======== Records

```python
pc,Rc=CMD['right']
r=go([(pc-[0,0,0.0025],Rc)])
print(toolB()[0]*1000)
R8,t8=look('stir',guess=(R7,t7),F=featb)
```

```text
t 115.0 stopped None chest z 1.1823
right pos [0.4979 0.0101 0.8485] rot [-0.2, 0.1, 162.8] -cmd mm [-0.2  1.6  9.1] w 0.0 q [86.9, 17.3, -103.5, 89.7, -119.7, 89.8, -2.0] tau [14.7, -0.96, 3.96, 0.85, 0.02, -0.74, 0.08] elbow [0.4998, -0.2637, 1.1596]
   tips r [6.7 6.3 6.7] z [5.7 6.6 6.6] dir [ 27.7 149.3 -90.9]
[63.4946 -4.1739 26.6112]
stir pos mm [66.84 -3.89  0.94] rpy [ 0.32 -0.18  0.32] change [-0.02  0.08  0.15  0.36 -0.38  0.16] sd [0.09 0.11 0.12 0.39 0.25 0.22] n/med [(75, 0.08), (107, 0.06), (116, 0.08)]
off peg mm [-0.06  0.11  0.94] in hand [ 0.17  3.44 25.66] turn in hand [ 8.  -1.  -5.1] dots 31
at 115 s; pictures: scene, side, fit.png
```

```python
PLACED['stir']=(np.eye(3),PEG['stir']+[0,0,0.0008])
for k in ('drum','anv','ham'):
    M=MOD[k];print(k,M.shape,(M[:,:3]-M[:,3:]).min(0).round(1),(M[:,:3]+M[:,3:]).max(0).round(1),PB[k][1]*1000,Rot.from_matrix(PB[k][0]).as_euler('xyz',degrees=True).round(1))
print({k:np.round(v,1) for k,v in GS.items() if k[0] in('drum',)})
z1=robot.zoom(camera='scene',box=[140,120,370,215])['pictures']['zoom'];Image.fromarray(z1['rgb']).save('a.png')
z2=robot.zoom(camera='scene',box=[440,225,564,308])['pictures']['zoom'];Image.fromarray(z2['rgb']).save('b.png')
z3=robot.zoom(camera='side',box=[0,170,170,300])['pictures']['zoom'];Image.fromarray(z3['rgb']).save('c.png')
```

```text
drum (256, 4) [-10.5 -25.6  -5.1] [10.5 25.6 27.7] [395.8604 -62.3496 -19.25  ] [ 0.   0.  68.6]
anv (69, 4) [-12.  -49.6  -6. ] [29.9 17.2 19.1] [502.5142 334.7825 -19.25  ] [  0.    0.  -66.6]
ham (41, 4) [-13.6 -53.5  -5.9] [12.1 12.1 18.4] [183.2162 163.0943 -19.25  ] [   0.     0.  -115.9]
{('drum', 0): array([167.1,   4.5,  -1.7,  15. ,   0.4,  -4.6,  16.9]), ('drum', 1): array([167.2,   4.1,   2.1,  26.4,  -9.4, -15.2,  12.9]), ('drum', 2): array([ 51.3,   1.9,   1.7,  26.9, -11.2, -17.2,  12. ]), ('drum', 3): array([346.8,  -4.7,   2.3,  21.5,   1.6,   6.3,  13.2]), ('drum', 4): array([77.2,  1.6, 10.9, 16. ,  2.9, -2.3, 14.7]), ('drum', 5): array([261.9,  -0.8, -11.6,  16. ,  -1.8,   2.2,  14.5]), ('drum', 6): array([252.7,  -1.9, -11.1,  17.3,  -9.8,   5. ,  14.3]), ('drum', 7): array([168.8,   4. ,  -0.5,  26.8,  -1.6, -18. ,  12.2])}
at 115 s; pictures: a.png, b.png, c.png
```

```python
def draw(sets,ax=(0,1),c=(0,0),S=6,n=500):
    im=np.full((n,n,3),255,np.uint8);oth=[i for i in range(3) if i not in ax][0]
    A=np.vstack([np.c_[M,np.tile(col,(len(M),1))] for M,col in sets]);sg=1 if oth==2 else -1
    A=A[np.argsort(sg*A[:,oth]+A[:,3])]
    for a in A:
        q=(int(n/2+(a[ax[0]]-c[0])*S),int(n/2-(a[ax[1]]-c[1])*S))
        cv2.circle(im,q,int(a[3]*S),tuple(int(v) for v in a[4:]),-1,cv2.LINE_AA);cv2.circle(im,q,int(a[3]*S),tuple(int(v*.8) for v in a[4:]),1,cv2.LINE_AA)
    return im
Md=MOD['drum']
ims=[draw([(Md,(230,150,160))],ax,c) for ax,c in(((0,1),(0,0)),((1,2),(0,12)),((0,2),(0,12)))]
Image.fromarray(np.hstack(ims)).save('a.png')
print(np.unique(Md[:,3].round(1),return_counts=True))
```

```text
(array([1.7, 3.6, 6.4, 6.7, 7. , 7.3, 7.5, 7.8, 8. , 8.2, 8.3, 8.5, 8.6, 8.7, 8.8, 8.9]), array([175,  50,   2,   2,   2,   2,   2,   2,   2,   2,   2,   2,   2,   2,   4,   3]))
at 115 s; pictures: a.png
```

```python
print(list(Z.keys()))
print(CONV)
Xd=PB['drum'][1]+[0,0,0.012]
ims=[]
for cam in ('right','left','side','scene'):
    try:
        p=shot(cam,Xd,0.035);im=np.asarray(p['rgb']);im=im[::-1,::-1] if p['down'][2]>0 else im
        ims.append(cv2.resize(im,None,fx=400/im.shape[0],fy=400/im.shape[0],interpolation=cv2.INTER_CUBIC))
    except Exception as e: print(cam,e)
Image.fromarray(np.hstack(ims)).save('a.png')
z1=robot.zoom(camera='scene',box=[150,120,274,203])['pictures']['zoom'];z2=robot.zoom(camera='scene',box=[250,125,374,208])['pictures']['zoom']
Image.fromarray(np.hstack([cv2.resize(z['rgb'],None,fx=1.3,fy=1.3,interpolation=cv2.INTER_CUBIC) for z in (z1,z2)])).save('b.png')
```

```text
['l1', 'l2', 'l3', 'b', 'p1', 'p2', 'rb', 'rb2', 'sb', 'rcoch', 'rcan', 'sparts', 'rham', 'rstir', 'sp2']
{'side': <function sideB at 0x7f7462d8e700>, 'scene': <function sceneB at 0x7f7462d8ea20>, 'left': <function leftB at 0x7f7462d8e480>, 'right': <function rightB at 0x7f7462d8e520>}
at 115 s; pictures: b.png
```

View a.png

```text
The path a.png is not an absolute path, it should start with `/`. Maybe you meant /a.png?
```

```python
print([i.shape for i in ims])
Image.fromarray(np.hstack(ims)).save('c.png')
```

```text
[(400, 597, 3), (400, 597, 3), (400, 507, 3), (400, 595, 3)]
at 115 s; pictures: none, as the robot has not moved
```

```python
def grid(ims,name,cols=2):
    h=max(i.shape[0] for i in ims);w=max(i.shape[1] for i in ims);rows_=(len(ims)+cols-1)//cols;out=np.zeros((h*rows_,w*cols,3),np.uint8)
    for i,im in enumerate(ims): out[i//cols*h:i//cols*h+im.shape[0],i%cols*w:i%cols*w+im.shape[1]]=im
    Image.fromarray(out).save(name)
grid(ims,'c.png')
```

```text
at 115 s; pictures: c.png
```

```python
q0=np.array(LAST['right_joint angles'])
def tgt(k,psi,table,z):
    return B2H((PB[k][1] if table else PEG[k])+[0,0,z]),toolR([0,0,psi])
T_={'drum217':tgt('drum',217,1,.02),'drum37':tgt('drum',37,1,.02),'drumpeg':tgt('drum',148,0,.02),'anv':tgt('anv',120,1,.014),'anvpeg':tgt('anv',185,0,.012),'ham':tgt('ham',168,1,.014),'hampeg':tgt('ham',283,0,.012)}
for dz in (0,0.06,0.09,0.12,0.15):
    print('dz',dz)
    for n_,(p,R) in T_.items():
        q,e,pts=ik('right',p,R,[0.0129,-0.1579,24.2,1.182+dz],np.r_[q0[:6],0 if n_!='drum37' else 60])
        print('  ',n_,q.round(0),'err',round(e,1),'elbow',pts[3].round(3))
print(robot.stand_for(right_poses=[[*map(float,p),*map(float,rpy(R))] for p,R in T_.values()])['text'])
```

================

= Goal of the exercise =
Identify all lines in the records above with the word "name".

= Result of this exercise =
def grid(ims,name,cols=2):
    Image.fromarray(out).save(name)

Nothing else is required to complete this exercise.